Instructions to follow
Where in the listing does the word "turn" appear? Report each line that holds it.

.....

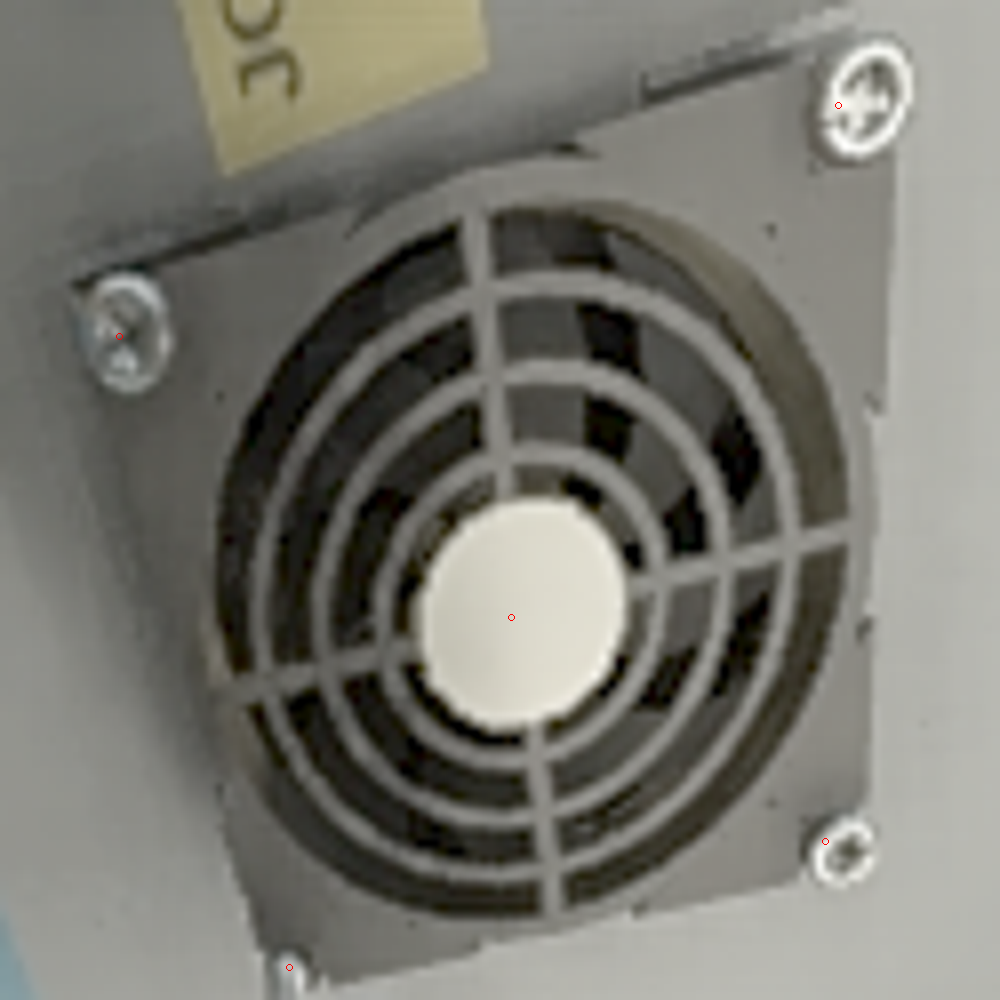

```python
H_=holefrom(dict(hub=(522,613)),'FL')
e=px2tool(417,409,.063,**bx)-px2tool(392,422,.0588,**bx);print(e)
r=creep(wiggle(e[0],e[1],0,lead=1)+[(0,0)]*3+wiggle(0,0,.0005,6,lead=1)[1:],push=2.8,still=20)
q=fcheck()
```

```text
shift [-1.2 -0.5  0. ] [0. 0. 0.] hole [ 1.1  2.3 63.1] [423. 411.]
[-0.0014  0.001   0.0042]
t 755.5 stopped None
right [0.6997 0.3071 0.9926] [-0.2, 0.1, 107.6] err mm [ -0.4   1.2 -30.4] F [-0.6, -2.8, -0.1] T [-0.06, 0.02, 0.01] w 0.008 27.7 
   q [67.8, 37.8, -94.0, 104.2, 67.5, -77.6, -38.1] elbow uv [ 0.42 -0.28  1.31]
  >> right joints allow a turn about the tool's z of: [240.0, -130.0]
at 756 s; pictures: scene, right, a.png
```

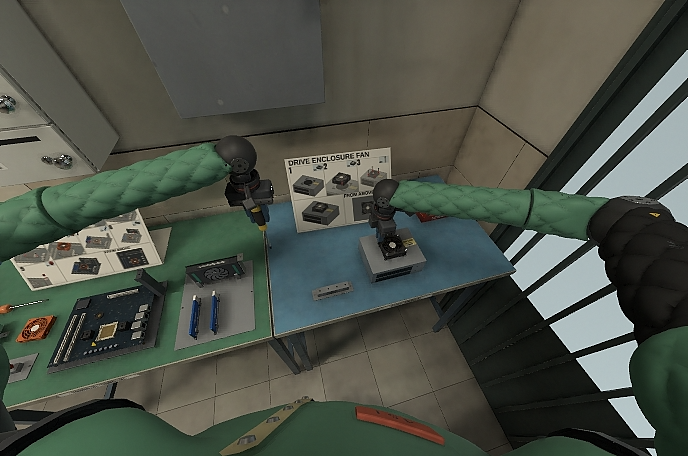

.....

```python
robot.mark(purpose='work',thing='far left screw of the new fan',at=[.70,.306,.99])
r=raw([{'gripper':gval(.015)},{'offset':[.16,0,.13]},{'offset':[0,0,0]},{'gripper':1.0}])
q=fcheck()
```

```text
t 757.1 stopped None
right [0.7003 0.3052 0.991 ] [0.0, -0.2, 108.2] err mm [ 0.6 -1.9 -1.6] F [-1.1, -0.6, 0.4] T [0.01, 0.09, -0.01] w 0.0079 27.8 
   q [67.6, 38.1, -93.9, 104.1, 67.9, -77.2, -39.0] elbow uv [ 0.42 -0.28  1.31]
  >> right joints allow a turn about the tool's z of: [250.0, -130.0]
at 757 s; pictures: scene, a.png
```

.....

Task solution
  >> right joints allow a turn about the tool's z of: [240.0, -130.0]
  >> right joints allow a turn about the tool's z of: [250.0, -130.0]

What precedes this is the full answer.